18 Feb 2016

Eye of the storm - climate change in the Pacific

From Our Changing World, 9:45 pm on 18 February 2016
Toppled coconut trees at Temaiku, a village in Tarawa.

Toppled coconut trees at Temaiku, a village in Tarawa. Photo: Supplied

Whenever Anote Tong gets a chance to go fishing along the coast of his island, he expects to find yet another line of coconut trees that have been toppled by coastal erosion.

President of the Republic of Kiribati, Anote Tong, addressing the Pacific Climate Change Conference.

President of the Republic of Kiribati, Anote Tong, addressing the Pacific Climate Change Conference. Photo: Veronika Meduna

The president of the Republic of Kiribati, a nation of 33 tiny islands spread across a large swath of the central Pacific, has watched rising seas take beaches, crop plantations and entire villages, leaving nothing but a flooded church building.

For islanders, he says, climate change is real now.

“Entire communities have had to leave already. What we see now is an acceleration of the process, in a very short period of time.”

Salt water has already broken into some freshwater ponds and killed food crops and the rising ocean has flooded previously usable land. “More villagers will have to move within the next five years.”

President Tong was addressing the first ever conference on climate change and the Pacific, In the Eye of the Storm, held at Victoria University this week. He told the audience that people living on low-lying islands in the Pacific don’t have to wait to the end of the century to feel the brunt of climate change impacts.

Sand bagging the beach to stop erosion in Tarawa, Kiribati.

Sand bagging the beach to stop erosion in Tarawa, Kiribati. Photo: Supplied

His focus now is to “keep our people out of the water for the next decades”, and to do that he has launched a fund-raising campaign to raise the islands artificially, with the help of Dutch engineers who have constructed uplifted islands around the Netherlands.

While he has welcomed the Paris agreement, reached at the UN climate summit in December, as a first global acknowledgement of climate change impacts, he says the goal of keeping temperature rise below two degrees above pre-industrial levels is too little too late for his people.

“Even at 1.5 degrees, the oceans will keep rising. We’ve got to stay out of the water and the way to do that is to build the islands up, to live on floating islands or to get out.”

As a safeguard, the Kiribati government has already bought land in Fiji, but president Tong says migration is a last resort. If his people have to leave their island home, he wants them to be able to that with dignity.

“I’ve always rejected the notion that our people will become climate refugees. Just the very connotation is inacceptable. As a government we’ve taken on the responsibility that that does not happen, so we’re backing adaptation programmes.”

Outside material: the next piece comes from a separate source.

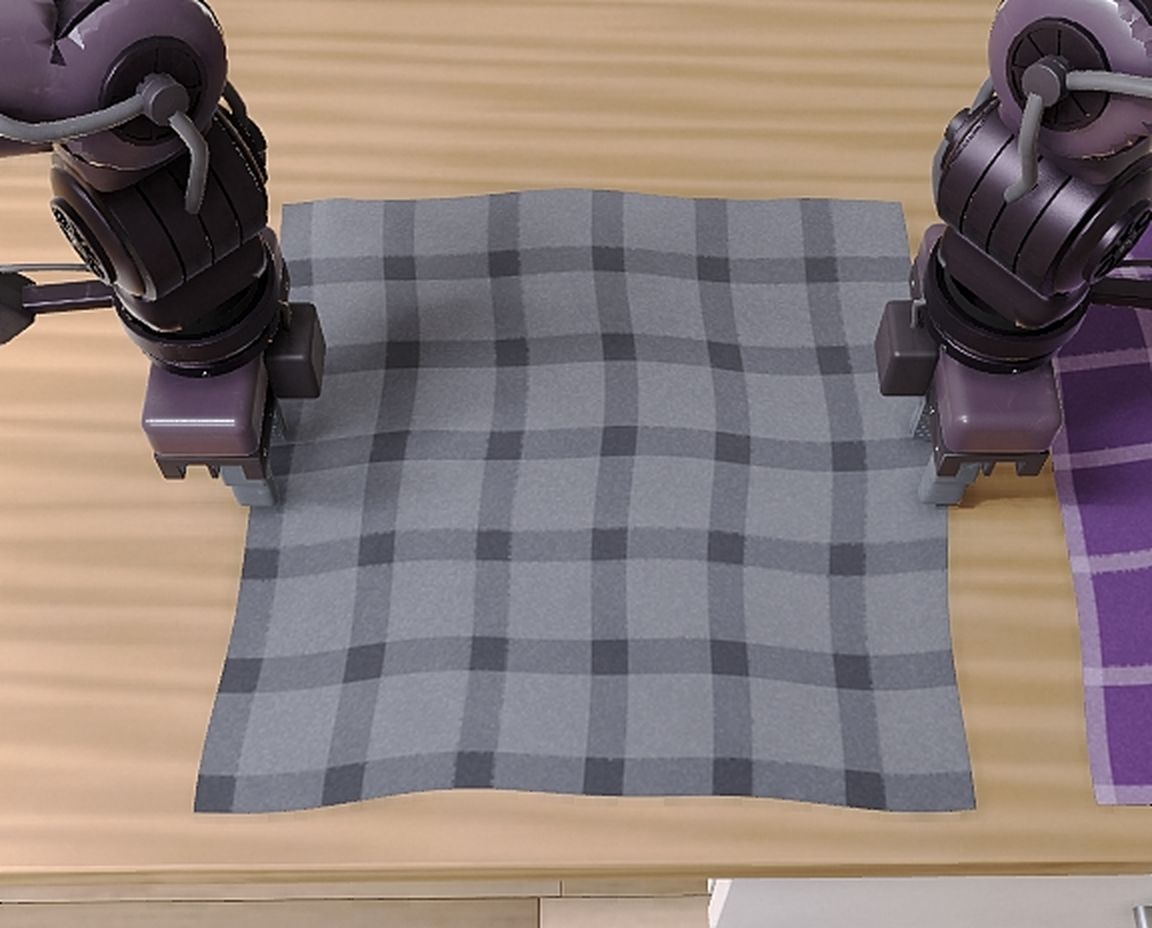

The Kiribati capital and most populated area, South Tarawa, consists of several islets, connected by a series of causeways.

The Kiribati capital and most populated area, South Tarawa, consists of several islets, connected by a series of causeways. Photo: Supplied

One part of his nation’s climate adaptation plan is to raise Kiribati, but he has also formed a coalition with other low-lying atolls, including Tuvalu and Tokelau.

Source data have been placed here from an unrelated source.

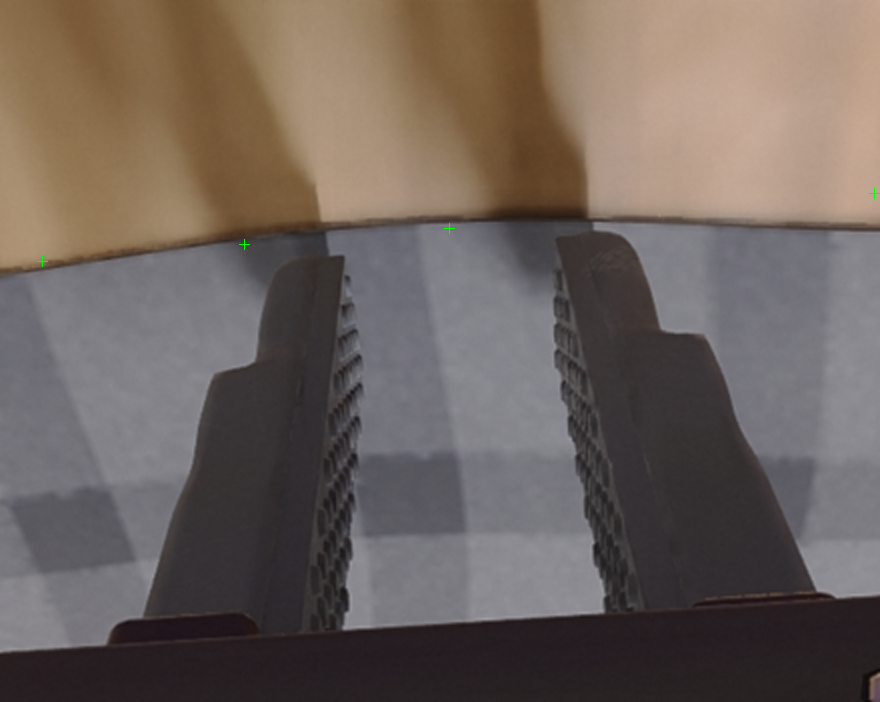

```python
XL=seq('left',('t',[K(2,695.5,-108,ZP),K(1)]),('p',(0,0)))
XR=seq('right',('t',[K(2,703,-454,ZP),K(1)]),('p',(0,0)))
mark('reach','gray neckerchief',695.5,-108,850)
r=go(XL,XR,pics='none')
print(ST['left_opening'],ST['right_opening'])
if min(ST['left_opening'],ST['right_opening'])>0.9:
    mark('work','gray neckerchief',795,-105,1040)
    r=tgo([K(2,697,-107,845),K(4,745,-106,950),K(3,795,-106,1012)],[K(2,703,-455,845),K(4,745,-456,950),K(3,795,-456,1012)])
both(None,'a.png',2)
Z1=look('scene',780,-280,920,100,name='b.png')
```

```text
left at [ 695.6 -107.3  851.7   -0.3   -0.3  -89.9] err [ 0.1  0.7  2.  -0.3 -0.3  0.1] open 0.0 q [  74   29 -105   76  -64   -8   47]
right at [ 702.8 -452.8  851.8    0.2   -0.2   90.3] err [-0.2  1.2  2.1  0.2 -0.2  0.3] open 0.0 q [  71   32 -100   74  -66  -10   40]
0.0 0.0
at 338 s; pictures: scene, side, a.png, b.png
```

President Tong describes the group’s aim as a Marshall plan for the Pacific.

The Pacific Rising initiative takes a three-pronged approach of investment, capacity-building and cultural preservation for these islands as they face climate change impacts such as rising seas, more damaging floods and droughts, and extreme temperature peaks.

“We are owed this”, says Anote Tong. “It’s time that there is something like this that’s done not for a military purpose but for the people who are trying to survive in the face of a threat that’s created by humans.”

James Renwick, a climate scientist at Victoria University in Wellington, says the Pacific faces several climate-related challenges.

“The warming in the tropical Pacific is roughly at the global rate, but there’s a big question around whether the eastern Pacific is warming faster than the western Pacific, and whether we therefore get more El Niño events.

“What we do know is that the rainfall extremes are likely to get larger. More moisture in the air means that when it rains, there’s more water coming down, but there are also longer dry spells in between. Droughts and floods both become more intense.”

The main feature of the climate that brings water to the south/west Pacific is the South Pacific Convergence Zone.

“That’s essentially a long line of storms from Papua New Guinea to the south of Samoa, and there’s an indication that that line may move north a bit. When there are strong El Niños such as this year’s event, it can flip a long way out of its normal position and the rainfall can be removed from places like Vanuatu or Fiji.”

Although climate scientists predict fewer tropical cyclones in the future, those that do form are likely to be much stronger.

The most immediate threat, however, is the rising ocean. Professor Renwick says the seas have already risen by about 20 centimetres, and coastal studies show that every 10cm rise in sea level roughly triples the risk of coastal inundation.

“We don’t need much more sea level rise before there is a big problem. When there’s a storm, it doesn’t even have to be a tropical cyclone, you can get inundation and coastal erosion much more easily than you would have got without that sea level rise.”